Kids and COVID-19: Holiday safety guidelines and addressing mental health struggles stemming from the pandemic

Sunrise Interviews

BAKERSFIELD, Calif. (KGET) – Dr. Nimisha Amin, a local Pediatrician, joined 17 News at Sunrise to discuss guidelines for celebrating the holidays safely and how the pandemic has impacted children’s mental health.

If you are going to gather over the holidays, Dr. Amin says to keep your gathering small and outdoors. “There is a very large degree of protection when people can space out outdoors as opposed to confined indoors. If is is too chilly and you are going to be indoors, bundle up and open the windows because having some ventilation is definitely better than no ventilation.”
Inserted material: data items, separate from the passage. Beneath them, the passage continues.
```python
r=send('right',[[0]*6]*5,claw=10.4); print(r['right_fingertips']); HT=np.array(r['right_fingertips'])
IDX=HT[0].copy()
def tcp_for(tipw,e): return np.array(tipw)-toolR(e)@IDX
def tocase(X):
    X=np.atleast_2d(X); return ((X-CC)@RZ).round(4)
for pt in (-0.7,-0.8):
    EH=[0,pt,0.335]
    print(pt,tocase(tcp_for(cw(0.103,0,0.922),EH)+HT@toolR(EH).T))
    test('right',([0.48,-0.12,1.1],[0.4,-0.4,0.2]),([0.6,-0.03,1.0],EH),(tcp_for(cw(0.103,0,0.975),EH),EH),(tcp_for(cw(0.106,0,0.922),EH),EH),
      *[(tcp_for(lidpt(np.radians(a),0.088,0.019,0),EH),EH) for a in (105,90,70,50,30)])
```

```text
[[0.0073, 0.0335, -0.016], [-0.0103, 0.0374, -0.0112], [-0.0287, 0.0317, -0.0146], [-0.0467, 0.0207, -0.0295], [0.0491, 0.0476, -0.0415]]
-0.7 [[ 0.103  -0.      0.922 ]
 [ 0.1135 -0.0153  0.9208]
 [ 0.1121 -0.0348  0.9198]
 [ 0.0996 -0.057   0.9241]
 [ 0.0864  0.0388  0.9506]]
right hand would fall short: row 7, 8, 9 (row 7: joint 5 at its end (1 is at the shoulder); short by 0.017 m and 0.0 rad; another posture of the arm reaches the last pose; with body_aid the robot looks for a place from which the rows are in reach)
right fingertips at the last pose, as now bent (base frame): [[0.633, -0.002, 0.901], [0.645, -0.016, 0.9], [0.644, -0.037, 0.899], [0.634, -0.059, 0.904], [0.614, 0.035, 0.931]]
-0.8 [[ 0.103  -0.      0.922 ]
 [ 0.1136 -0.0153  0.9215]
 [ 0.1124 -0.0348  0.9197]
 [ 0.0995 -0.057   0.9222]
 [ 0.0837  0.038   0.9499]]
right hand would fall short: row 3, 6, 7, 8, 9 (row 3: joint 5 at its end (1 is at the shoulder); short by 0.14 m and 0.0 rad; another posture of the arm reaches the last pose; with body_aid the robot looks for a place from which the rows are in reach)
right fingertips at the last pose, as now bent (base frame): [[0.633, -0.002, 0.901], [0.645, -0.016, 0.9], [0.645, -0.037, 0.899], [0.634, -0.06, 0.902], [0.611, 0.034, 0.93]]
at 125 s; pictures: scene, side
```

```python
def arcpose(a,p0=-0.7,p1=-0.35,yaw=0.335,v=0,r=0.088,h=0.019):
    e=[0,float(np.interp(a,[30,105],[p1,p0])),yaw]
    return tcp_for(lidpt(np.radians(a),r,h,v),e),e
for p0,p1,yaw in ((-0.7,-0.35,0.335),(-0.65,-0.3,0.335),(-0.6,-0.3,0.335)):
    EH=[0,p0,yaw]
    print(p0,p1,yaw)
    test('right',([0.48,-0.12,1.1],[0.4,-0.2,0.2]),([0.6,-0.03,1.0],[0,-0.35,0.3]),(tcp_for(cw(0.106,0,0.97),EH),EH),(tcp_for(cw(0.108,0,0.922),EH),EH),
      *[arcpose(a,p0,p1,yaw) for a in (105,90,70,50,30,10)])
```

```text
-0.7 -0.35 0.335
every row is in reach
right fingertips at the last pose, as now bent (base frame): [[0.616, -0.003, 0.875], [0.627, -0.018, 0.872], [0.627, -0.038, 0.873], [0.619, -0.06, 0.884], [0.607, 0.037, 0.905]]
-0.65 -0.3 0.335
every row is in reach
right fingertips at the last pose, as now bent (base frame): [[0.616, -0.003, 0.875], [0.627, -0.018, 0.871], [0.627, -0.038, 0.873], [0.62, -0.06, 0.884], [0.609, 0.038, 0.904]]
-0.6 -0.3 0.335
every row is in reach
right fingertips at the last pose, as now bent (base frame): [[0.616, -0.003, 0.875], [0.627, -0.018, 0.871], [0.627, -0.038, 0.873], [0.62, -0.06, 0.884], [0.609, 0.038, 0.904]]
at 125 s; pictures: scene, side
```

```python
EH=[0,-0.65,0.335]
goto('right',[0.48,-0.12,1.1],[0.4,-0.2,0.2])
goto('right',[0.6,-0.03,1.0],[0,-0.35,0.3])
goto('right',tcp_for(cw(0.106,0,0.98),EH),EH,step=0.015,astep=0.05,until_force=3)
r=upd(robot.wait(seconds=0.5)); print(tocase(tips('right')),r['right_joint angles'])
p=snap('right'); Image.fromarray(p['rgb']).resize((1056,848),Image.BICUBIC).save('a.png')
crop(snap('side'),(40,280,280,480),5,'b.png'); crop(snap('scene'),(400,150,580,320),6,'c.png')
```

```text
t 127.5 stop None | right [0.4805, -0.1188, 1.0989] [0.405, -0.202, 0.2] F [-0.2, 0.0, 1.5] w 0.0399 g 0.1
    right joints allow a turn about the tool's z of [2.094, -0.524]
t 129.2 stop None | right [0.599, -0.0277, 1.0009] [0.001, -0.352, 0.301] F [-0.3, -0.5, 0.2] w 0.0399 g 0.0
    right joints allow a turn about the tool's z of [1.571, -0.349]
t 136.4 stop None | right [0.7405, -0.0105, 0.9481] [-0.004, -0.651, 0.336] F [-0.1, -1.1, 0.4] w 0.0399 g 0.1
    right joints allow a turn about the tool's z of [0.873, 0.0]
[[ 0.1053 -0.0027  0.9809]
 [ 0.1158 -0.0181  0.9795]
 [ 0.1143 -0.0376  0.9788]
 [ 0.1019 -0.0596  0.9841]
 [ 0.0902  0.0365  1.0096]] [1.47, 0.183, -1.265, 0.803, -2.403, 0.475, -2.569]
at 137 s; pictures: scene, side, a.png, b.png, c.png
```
Dr. Amin says testing before seeing family is not an ideal way to ensure a safe holiday gathering. “The same way that a cold can develop overnight or through the process of a day, you could literally be negative in the morning and test positive by the evening. Particularly with the surges in cases right now there are going to be asymptomatic individuals that each of us come across and we don’t want to become one of those individuals and inadvertently share this virus with someone in our family that could be more vulnerable to it.”

Dr. Amin says that there is definitely a decline happening in children’s mental health across all ages and encourages parents to remain in communication with kids. “Try to improve those lines of communication with our children. When we talk to them we need to let them talk. As parents we tend to butt in a little bit too much, we tend to talk over them because we are so quick to offer solutions and when we do that our children often don’t feel heard.”

If your child does not open up to you or you feel the need to seek help, reach out to your primary care doctor or a mental health provider. “The worst thing you can do is to assume that it will go away and it will get better as things pass, it is always better to be proactive in this situation and to seek help because therapy never hurts even if it is not necessarily needed.”